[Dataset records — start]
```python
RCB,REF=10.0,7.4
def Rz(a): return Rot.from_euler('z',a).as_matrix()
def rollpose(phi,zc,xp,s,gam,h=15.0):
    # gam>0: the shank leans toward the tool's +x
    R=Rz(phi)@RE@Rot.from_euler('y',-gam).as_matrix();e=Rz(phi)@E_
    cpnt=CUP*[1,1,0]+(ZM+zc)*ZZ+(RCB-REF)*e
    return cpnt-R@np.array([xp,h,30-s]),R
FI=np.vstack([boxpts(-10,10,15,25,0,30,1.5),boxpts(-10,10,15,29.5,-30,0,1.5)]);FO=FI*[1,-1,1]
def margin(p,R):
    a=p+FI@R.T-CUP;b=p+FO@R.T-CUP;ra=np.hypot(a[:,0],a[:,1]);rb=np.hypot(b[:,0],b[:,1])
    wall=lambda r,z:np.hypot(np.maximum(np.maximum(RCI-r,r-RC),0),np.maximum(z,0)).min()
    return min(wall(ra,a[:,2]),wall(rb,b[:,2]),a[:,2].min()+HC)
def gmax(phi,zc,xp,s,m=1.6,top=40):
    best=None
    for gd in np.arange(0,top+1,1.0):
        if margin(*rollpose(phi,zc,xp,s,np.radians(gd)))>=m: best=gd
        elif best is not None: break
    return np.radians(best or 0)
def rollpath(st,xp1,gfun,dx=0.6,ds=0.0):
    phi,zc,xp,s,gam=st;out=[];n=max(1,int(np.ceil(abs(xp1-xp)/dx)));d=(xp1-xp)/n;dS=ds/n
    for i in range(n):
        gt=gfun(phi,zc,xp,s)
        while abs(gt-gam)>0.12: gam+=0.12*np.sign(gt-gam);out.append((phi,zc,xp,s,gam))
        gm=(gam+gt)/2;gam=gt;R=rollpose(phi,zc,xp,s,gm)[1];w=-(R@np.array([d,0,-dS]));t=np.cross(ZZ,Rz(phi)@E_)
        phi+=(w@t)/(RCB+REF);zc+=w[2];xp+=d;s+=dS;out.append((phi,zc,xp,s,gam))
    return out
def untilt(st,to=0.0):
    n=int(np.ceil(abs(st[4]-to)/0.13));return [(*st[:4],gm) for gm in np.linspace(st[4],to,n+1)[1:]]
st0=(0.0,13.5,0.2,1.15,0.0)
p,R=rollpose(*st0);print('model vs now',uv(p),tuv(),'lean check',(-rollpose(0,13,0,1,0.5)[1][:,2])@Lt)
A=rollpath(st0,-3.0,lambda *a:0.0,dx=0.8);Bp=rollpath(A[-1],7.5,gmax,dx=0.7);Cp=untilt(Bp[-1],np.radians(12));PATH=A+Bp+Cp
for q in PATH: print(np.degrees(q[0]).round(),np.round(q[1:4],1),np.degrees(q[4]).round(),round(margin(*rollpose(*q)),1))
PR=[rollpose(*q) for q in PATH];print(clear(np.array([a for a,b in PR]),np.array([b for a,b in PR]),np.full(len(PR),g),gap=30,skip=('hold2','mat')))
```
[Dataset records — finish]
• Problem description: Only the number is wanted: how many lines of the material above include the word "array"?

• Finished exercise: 3